Het lijkt mij een bijzonder boeiende opdracht waar we met Dominicus Gent  nu al op kleine schaal aan werken. Het gebeurt in onze vieringen, in de vele engagementen die  mensen van de gemeenschap opnemen. Het krijgt ook vorm in deelname aan de Interlevensbeschouwelijke Werkgroep Gent, in het  samenwerken aan de babbelsoep voor de Wondelgembuurt en de bezoekers aan gevangenissen met de collega’s van het huis van de mens, diverse moslimgemeenschappen, protestantse en anglicaanse christenen en de Turkish Lady’s … Ik maak me sterk dat we in goede oude traditie ook graag participeren aan een grotere pluralistische inzet van onze studenten. Hier klinkt voor hen en ons een vraag om herscholing… We zingen het uit in een lied: “Om herscholing bidden wij…”

 

Derde inbreng 

  Huis van de mens: Anniek De Pauw

  Mil Kooiman, vertegenwoordiger UGent

Dominicus Gent: Marie-Ann

 

Inleiding op de tafeldienst

We zongen daarnet in het lied ‘Om herscholing’: “dat ooit het Laatste Avondmaal van Jezus

de eerste overvloed van allen wordt.” Iedere zondag opnieuw herinneren wij ons het leven van Jezus,

en de manier waarop Hij dat leven zelf samenvatte, aan tafel, de avond voor zijn dood.

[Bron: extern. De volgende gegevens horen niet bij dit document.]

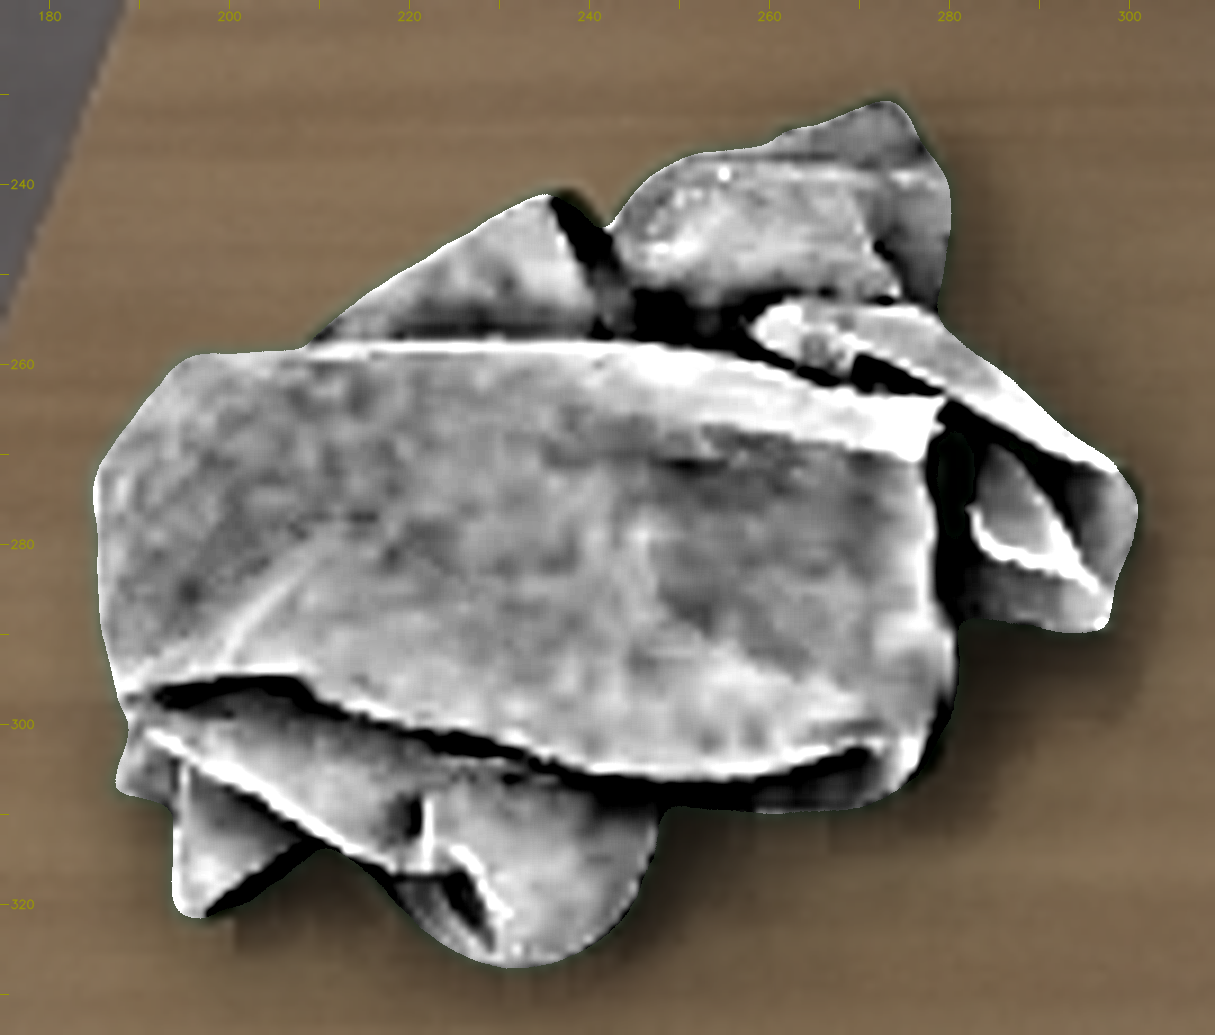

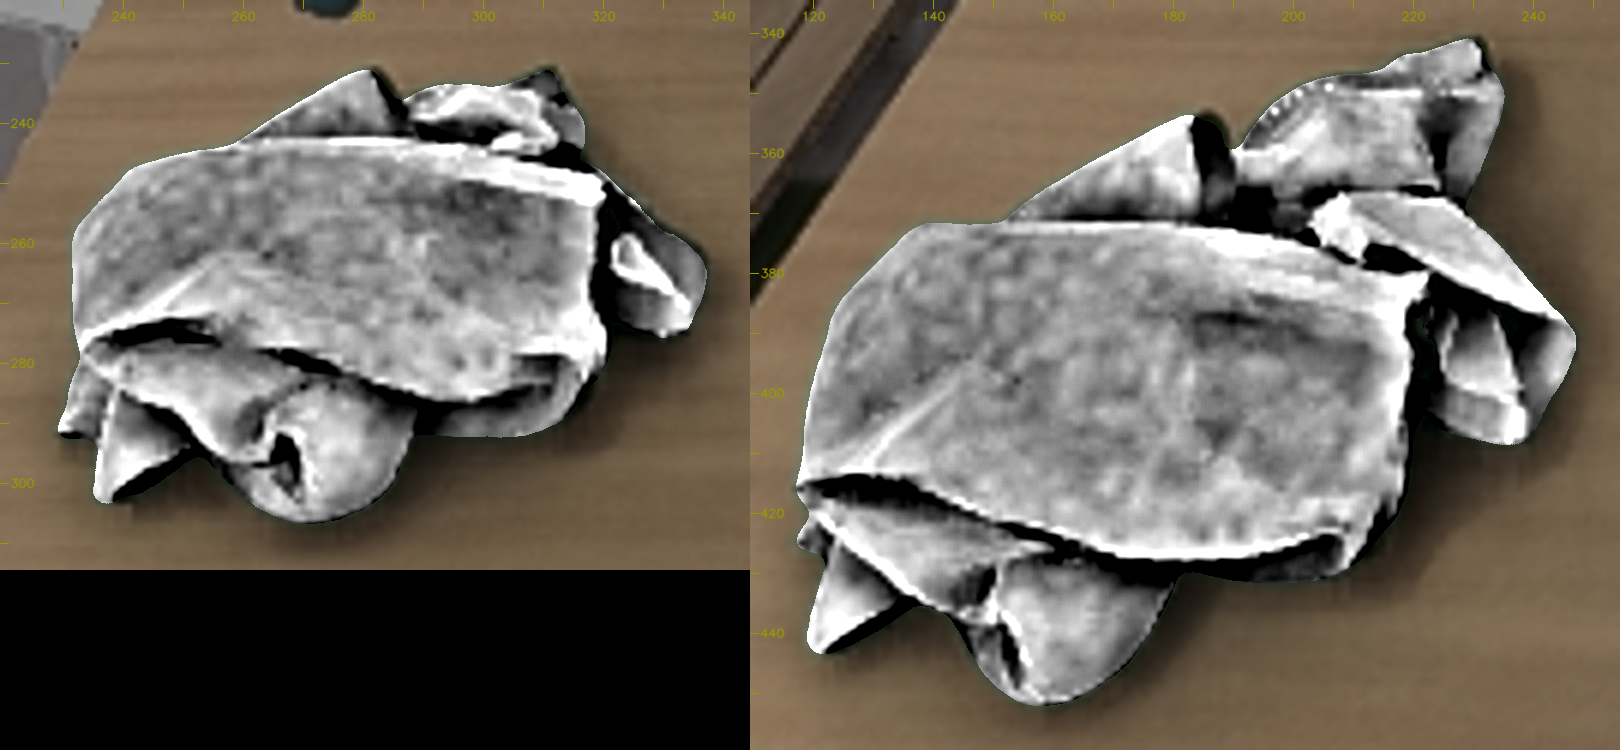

Leven, zei hij, is pas echt als het gedeeld wordt, als het gebroken en verdeeld wordt,

zoals dit brood hier op tafel, als het uitgegoten en verdeeld wordt zoals deze wijn in de beker.

Wie zijn leven weggeeft, zal het vinden.

Wie het alleen voor zich houdt, is het al kwijt.

Op de herinneringskalender van haar 200-jarig bestaan heeft de Universiteit Gent op datum van 1 mei,

aandacht besteed aan het Katholiek Universitair Centrum, dat jarenlang de studentenparochie

was aan de Gentse unief. En als afbeelding namen ze… een brood.

Een mooier symbool konden ze niet kiezen: de wekelijkse broodmaaltijd in het Kuc,

de wekelijkse eucharistie, het sociale engagement van de studenten.

 

Mag ik vragen brood en wijn naar voren te brengen om ook hier en nu eucharistie te vieren.